Sun, Mar 14, 2010 - Page 2 News List

Nation bids fond farewell to singer-songwriter Hung

NATIONAL TREASUREHung Yi-feng was remembered by family, entertainers and politicians, with President Ma Ying-jeou thanking him for his contribution to Taiwan

By Ko Shu-ling  /  STAFF REPORTER

Family members, entertainers and politicians across party lines yesterday bid a final farewell to Taiwanese singer-songwriter Hung Yi-feng (洪一峰), who died of pancreatic cancer in Taipei late last month at the age of 82.

Dubbed “the king of Formosan song,” Hung sprang into fame when a song he wrote, Butterfly Infatuated with Flower (蝶戀花), made its debut in 1946. Other well-known tunes such as Memories of an Old Love (舊情綿綿) and The One I’m Missing (思慕的人) remain very popular among KTV patrons.
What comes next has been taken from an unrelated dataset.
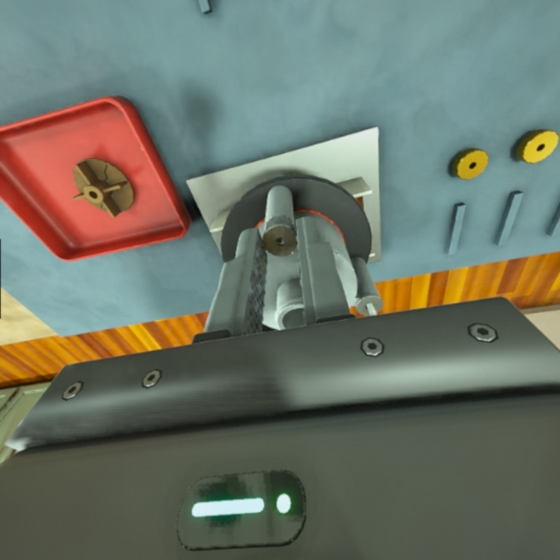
Hung formed a singing and dancing troupe in 1957 and began a national tour that received much acclaim until the then-Chinese Nationalist Party (KMT) government began banning Taiwanese songs in 1959.

Hung moved to Japan to continue his music career. In 1962, Hung played the leading role in a musical that took its name from his song Memories of an Old Love. Its overwhelming success landed him another leading role in the movie When Will We Meet Again (何日再相逢) the following year and many more over the next five years.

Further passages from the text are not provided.